The debt’s carrying amount will then be reduced to the total amount of the undiscounted future cash flows of the restructured debt (that is, 250,000 EUR). This additional reduction will be recognized as a debt restructuring gain in the Company’s financial statements.

 

c.$2 Million Private Equity Commitment Agreement

 

On August 20, 2024, the Company announced that it had entered into a $2 million Investment Commitment Agreement with RK Stone Miami LLC, an affiliate of Mr. Daniel Stone, the largest shareholder of the Company. Pursuant to the agreement, the Company may issue and sell ADSs to the investor, from time to time through December 31, 2024 (the “Commitment Period”), for an aggregate purchase price of up to $2 million.
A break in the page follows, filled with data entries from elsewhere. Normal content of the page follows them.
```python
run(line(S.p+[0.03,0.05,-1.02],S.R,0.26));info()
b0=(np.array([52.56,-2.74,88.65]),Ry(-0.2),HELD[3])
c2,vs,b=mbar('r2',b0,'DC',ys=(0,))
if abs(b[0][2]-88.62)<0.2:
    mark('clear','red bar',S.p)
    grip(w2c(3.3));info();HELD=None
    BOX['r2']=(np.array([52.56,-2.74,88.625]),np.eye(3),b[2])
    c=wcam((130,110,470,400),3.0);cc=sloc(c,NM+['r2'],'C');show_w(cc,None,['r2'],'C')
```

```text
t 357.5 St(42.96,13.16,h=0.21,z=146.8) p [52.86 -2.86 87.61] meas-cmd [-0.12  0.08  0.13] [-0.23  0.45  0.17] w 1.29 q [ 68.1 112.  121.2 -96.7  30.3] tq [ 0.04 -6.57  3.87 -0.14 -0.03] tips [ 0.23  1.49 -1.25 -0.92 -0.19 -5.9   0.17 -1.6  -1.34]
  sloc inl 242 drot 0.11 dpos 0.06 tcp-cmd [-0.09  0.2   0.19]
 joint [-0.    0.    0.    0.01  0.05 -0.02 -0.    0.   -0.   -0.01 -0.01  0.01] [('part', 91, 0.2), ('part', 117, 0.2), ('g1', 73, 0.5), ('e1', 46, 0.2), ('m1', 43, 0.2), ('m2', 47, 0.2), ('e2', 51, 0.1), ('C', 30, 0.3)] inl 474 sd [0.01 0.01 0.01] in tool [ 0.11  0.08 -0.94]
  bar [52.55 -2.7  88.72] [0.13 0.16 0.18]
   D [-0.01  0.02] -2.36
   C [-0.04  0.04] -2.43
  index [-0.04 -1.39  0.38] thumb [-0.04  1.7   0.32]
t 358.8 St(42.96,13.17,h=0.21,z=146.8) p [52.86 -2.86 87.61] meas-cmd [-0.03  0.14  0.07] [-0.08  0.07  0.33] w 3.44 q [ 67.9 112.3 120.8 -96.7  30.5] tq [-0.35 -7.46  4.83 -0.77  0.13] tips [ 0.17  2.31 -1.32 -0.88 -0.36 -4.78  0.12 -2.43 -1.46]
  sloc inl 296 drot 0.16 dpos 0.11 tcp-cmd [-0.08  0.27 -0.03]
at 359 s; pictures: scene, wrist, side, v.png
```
Each such sale of ADSs may be initiated (at the Company’s discretion) by the Company providing an advance notice to the Investor of the sale of ADSs in a minimum amount of $200,000 and a maximum amount of $500,000, provided the maximum amounts in any month may not exceed $500,000 and the Company may not provide advance notices for an aggregate amount greater than $1.5 million prior to December 1, 2024. The price of the ADSs to be purchased under any advance will be calculated based on the lower of (i) the volume weighted average price (the “VWAP”) of the daily VWAP of the ADSs for  the ten trading days prior to the Company providing the advance notice or (ii) the VWAP of the daily VWAP of the ADSs for the three trading days following the delivery of the advance notice (provided the Company may impose a minimum market price for such three day period, and in the event the market price for such period is less than the minimum market price the Company has the right to rescind the advance notice and not issue the ADSs), in either case subject to a discount of 5%.

 

Pursuant to the agreement, the Company will pay the Investor a commitment fee, which may be paid in cash or in ADSs at the option of the Company. In the event that during the Commitment Period the Company provides to the investor an advance notice, the amount of the commitment fee will be equal to $100,000, which will be payable by the Company simultaneously with the closing of the first advance. In the event the Company elects to pay such amount in the form of ADSs, the number of the ADSs will be based on the market price determined for such advance. In the event that during the Commitment Period the Company does not provide to the Investor an advance notice, the amount of the commitment fee will be equal to $40,000, which will be payable by the Company promptly following the termination of the Commitment Period. In the event the Company elects to pay such amount in the form of ADSs, the number of the ADSs will be based on the market price determined as of December 31, 2024.